This guest post is authored by Mark Bivens. Mark is a Silicon Valley native and former entrepreneur, having started three companies before “turning to the dark side of VC.” He is a venture capitalist that travels between Paris and Tokyo (aka the RudeVC). You can read more on his blog at http://rude.vc or follow him @markbivens. The Japanese translation of this article is available here.
Years ago I started publishing an annual list of technology predictions from global venture capitalists. By design, I deliberately chose VCs beyond the usual American household names, whose voices were not necessarily heard on the world stage.
Last year all of the tech prognostications came from women VCs. Even (especially?) by Silicon Valley standards, this felt quite unique and I’m proud of that.
For this season’s set of predictions, I am again pleased to be able to give the floor to an all-female cast of investors, this time a collection of insightful VCs from Asia. I’ve had the honour of interacting with each of these individuals and encourage all readers to take note of them. Their already noteworthy accomplishments will likely continue to grow.
May 2018 bring us further enlightenment. Happy holidays!
Kanako Honda – DCM Ventures, Japan
From a high-level perspective, data analytics combined with delivering value proposition that will ultimately result in monetization will become even more important in 2018. In the recent 1-2 years, startups were able to gather large funds from VCs and concentrated on growing the user base by putting short term economics aside. As these startups, such as Uber, LimeBike, Wework etc, successfully built sizable audience and became a platform, there will be companies that will utilize big startup’s network effect and deliver various values to each touchpoint and create monetization model that doesn’t require large funding.

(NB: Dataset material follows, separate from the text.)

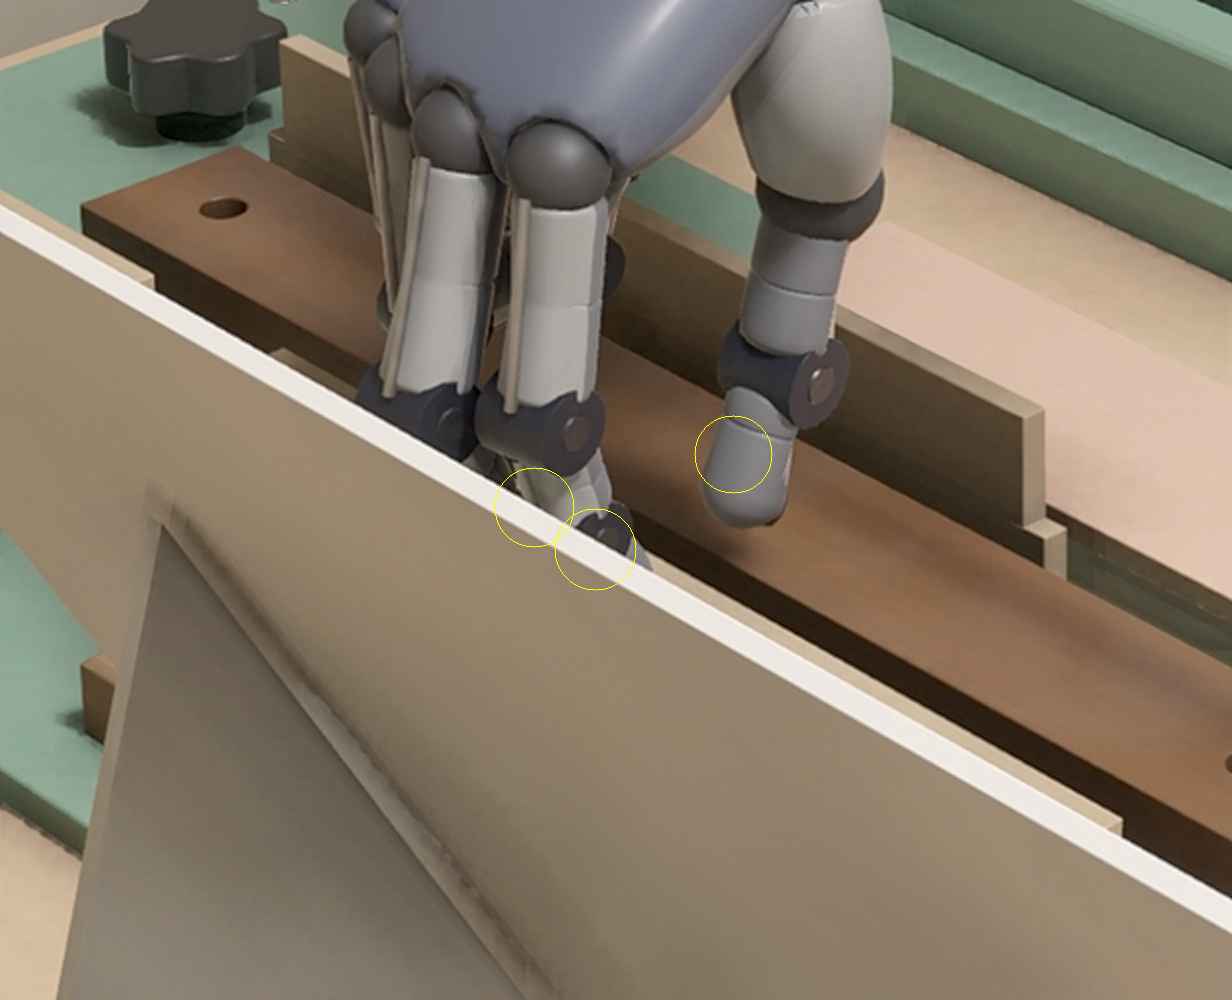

From a geopolitical view, edtech in Japan will start to rise as education is becoming one of the hottest topic of national policy. Although edtech has been considered as a niche, slow and unprofitable market for startups to jump in for quite a while, companies are starting to learn from the past and coming up with ways to build sustainable business within this sector. I hope 2018 will be the dawn of edtech era in Japan.
Vorawan “Michelle” Wangpanitkul – Digital Ventures, Thailand
I recall 2016 being at the height of the blockchain buzz. Blockchain pretty much intercepted every use case in and out of fintech. While I am a big believer in blockchain, I believe there will only be a few blockchain-powered use cases that survive to commercialization, ones that require an immutable distributed ledger to tackle its pain point (and there aren’t many!).

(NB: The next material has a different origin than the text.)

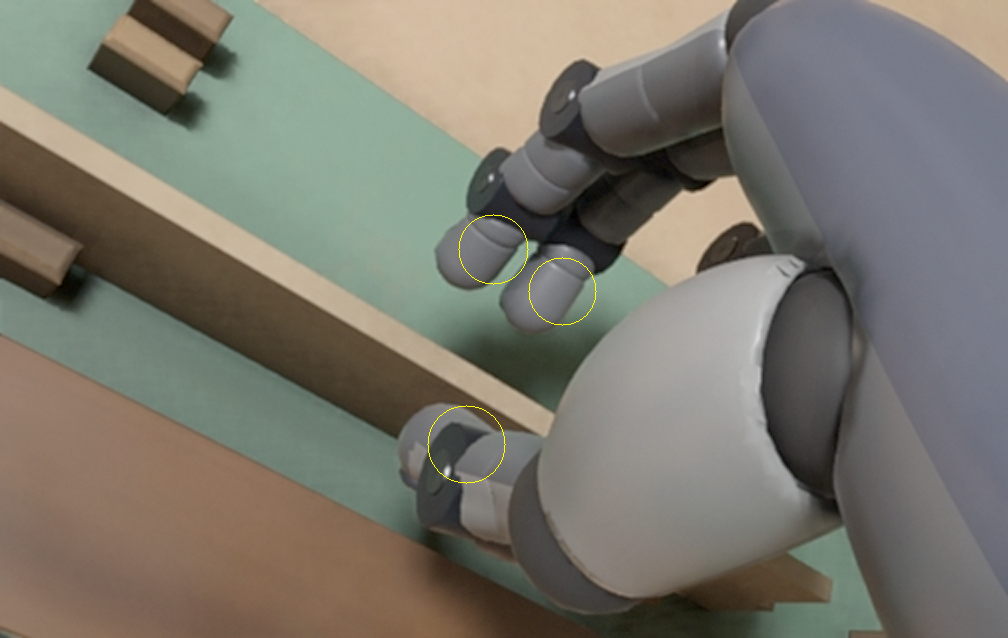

Beyond payments & remittance, the next one should be KYC. Identity is at the foundation of banking, and getting it right is crucial and win-win for everyone. I personally think blockchain-powered KYC is an agenda that regulators need to push forward, and with Singapore and India’s regulators already testing this, 2018 might be the year blockchain-KYC gets adopted mainstream, and other regulators follow in.

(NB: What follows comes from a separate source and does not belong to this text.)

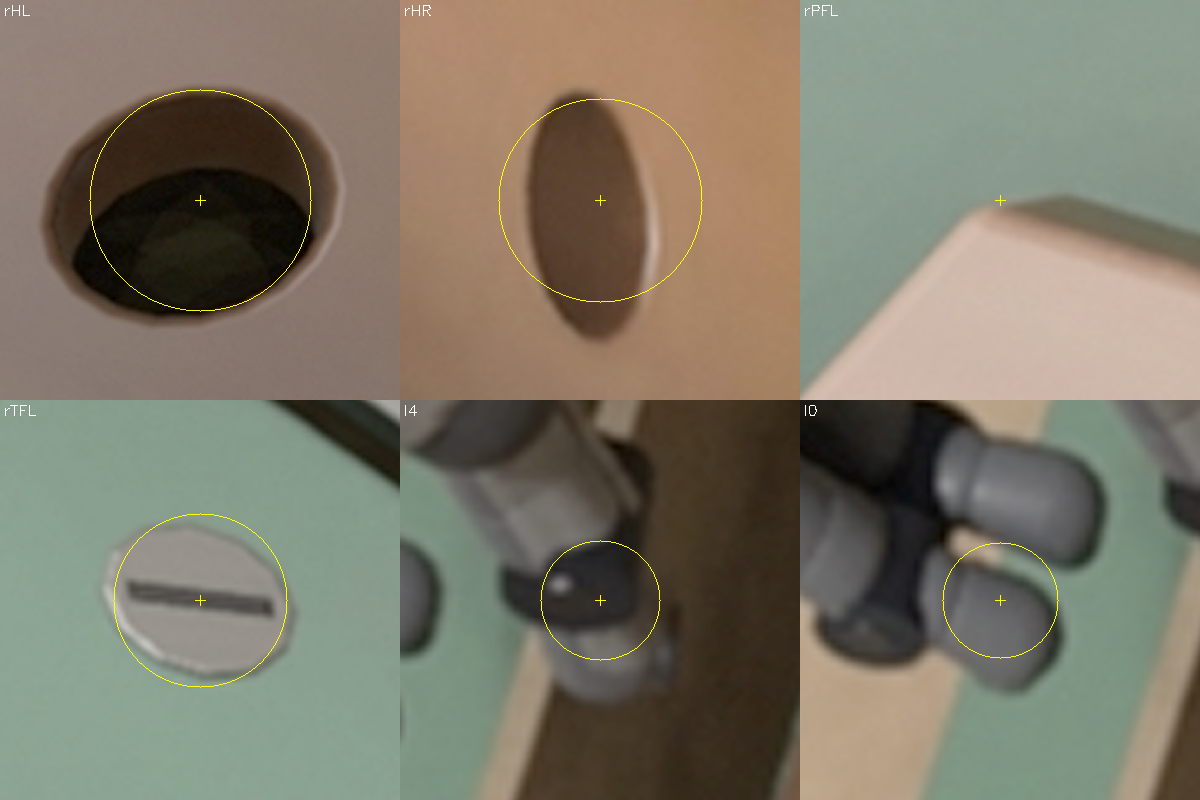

Geographically speaking, I think there will be a lot of interesting things coming out of India. RBI has pushed forward e-KYC and successfully captured biometrics data in 99% of its adult population. With a 1.3billion population, fragmented market, huge engineering talent pool, and a lot of financial & infrastructural barriers being tackled at a state level, India is the country ripe for innovation and transformation. My 2018 prediction – lots of capital flooding into India.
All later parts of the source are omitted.